How about I sit you in front of a PC from 1988 and have you do your job from that computer? Would you lament about the poor condition of the PC world from that era as the result of "the age of unfettered capitalism" and attribute to today's PC world to the result of government regulation? Or would you recognize that things were that dismal and primitive because that was the best that-they could do at that time given the technology available to them?
Were things "primitive" on Gilligan's Island because Thurston had all the money? Or was it because the capital equipment to produce the goods that they were accustomed to did not exist on the island? If they took all of Thurston's money and distributed it to everyone else would they be better off in any way? Standards of living rise because productivity per worker wises, which is the result of capital investment and accumulation, not by redistributing money.
The "collusion and market rigging" are myths. The price of steel, kerosene, and other goods that the "robber barons" ruled during the latter part of the 19th century saw production skyrocket and prices FALL. Rockefeller brought the price of Kerosene down around 90%. Sure he drove a great many of his competitors out of business, but the average person benefited by now having a cheap fuel for illumination. Any attempts at collusion quickly fell apart because in a voluntary cartel, someone will soon start cheating and the whole system falls apart. Only TWO cartels have had any lasting impact or power without government support, the DeBeers diamond monopoly and the New York Stock exchange.

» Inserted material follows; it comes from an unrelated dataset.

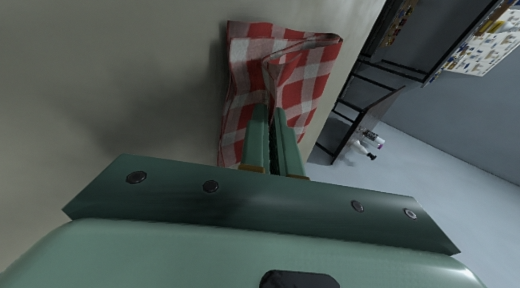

Even OPEC can't permanently affect prices because all the member states have cheated on their quotas at one point or another. (BTW, the 1970's oil crisis was caused by US government price controls on oil, not OPEC. Had prices been allowed to rise slightly there would have been no shortages.) It is only by an overarching central government that cartels can last for any length of time.
As for violence against the workers, when you take stuff that isn't yours, I would hope that someone comes to crack your skull. Frequently, as in the Homestead strike, the workers had taken property that wasn't theirs and were the ones who first opened fire on the Pinkerton agents, whose assigned task was to simply secure the factory for the owners.
You also neglect the violence brought upon workers by the labor unions. Workers whose only crime was accepting terms of employment that the Union workers had rejected. If you won't fix PCs for less than $35 an hour and I will do it for $30, what right do you, or a Union, have to prevent me from freely agreeing to a contract that you, or the Union, had rejected?
Problems like company housing and the company store were temporary problems, partially resolved by the invention of the safety bicycle and completely solved by the mass produced automobile, which gave workers the ability to chose from dozens of employers instead of just the one within walking distance.
Nobody bothers responding to you on these issues anymore because these facts have been pointed out to you repeatedly and yet you continue blathering on as if nothing has happened. I really need to set up a "copy/paste" to use because your arguments NEVER change no matter what evidence is provided. (and I HAVE given far more detailed responses to you.) You blame religious folk for being closed minded. How about taking a little look in the mirror?
Re:Why is this news? (Score:4, Insightful)
Because if I pursue the first three options, I'll be probably be around (and still profitable) after next quarter.
To turn it around, why do I want you to invest in my company if you're going to bail after one quarter or pull your investment after one poor quarter? Maximizing shareholder returns is not a successful long-term strategy for profitability.